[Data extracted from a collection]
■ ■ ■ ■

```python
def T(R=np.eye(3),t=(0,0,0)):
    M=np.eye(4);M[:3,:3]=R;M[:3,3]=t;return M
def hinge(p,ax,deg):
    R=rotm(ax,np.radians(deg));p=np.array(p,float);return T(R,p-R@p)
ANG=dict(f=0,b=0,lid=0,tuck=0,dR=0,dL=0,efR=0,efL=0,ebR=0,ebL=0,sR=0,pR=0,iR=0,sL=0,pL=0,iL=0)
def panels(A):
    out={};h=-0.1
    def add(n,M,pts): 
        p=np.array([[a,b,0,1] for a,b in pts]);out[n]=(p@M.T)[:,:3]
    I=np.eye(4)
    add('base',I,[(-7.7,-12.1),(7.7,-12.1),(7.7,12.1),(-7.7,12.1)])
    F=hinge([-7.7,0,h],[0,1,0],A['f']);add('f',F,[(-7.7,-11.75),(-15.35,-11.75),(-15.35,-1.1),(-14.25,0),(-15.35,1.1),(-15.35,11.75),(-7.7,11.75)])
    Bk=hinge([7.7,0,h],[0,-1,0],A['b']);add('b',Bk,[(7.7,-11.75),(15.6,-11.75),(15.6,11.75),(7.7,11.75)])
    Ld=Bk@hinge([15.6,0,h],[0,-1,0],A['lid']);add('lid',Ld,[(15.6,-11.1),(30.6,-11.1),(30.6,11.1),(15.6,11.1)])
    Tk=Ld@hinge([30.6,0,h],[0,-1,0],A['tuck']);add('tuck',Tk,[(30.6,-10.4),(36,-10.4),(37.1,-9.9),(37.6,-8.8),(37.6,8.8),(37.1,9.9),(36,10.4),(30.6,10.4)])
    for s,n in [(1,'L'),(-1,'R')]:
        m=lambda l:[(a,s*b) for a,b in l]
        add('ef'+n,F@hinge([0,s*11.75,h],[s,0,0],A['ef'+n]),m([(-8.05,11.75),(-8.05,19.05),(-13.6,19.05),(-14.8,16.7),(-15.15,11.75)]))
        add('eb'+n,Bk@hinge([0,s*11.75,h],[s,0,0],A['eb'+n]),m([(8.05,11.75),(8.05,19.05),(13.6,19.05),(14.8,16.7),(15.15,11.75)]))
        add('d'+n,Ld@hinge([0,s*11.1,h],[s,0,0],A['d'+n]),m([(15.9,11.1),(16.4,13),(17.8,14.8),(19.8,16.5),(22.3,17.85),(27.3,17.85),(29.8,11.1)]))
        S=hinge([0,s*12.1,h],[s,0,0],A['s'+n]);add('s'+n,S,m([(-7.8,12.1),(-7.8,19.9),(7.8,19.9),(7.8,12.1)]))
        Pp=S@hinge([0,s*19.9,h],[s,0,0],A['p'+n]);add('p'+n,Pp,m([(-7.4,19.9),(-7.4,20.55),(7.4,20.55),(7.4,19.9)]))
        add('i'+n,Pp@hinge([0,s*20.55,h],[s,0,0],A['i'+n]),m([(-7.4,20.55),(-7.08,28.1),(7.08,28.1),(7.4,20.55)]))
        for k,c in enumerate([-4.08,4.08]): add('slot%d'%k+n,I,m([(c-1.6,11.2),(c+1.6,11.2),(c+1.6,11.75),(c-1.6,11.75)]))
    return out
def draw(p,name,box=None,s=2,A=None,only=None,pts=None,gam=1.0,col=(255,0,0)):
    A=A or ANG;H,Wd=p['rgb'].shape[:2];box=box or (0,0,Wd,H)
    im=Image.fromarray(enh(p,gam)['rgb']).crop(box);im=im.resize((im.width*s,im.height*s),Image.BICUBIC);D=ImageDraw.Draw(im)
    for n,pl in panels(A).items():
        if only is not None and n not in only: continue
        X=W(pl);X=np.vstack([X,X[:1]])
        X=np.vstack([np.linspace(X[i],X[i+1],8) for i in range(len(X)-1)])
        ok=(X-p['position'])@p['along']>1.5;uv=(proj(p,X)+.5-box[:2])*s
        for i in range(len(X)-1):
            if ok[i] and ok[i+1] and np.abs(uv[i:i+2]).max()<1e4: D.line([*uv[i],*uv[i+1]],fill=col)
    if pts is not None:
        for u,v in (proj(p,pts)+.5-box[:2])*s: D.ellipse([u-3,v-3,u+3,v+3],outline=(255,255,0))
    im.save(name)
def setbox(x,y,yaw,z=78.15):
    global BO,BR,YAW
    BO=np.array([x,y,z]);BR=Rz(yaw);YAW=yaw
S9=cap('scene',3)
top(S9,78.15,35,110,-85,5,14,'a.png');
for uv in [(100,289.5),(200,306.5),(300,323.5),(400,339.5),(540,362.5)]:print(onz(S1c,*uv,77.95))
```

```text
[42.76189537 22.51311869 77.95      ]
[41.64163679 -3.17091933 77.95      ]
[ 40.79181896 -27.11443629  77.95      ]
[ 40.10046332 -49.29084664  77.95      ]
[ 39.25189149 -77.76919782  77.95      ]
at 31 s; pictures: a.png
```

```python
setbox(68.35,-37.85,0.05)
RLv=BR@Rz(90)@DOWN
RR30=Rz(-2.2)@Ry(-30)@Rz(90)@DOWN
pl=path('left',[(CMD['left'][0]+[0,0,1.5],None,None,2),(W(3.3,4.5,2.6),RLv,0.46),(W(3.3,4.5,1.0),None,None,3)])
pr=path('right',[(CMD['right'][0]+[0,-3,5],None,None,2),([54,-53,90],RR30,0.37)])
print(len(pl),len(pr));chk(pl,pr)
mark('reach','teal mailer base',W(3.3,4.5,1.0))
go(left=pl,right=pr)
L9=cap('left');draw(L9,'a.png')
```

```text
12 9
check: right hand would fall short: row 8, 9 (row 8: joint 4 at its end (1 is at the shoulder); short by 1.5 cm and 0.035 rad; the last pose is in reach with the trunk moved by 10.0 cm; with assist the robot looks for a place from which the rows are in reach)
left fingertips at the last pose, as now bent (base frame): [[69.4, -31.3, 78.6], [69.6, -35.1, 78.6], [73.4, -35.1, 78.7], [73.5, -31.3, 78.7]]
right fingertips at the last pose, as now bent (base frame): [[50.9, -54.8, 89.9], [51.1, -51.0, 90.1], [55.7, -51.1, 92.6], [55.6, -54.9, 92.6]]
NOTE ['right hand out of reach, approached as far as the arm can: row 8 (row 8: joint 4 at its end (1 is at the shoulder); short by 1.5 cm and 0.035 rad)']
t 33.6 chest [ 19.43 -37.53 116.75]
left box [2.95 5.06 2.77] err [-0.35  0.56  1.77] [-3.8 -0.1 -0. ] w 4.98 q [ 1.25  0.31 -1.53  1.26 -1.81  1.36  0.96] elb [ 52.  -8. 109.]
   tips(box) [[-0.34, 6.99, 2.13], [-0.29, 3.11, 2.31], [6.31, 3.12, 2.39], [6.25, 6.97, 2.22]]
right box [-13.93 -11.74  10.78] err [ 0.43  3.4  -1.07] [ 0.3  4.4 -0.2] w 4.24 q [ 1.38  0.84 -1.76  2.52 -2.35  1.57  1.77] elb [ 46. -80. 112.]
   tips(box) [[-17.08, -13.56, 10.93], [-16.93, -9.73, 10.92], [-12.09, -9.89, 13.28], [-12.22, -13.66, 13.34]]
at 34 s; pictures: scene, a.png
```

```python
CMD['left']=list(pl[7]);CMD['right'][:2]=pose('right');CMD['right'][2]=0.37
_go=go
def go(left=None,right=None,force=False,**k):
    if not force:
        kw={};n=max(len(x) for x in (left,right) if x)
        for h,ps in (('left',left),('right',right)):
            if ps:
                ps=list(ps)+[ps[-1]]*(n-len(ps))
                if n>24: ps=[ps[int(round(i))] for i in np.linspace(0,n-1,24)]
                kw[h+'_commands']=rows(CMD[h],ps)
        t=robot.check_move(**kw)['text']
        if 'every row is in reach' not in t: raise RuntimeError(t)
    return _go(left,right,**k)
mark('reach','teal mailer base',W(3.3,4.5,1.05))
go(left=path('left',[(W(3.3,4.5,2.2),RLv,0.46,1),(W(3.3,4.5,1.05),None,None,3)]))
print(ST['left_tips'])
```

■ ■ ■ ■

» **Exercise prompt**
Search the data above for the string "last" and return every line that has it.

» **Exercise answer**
check: right hand would fall short: row 8, 9 (row 8: joint 4 at its end (1 is at the shoulder); short by 1.5 cm and 0.035 rad; the last pose is in reach with the trunk moved by 10.0 cm; with assist the robot looks for a place from which the rows are in reach)
left fingertips at the last pose, as now bent (base frame): [[69.4, -31.3, 78.6], [69.6, -35.1, 78.6], [73.4, -35.1, 78.7], [73.5, -31.3, 78.7]]
right fingertips at the last pose, as now bent (base frame): [[50.9, -54.8, 89.9], [51.1, -51.0, 90.1], [55.7, -51.1, 92.6], [55.6, -54.9, 92.6]]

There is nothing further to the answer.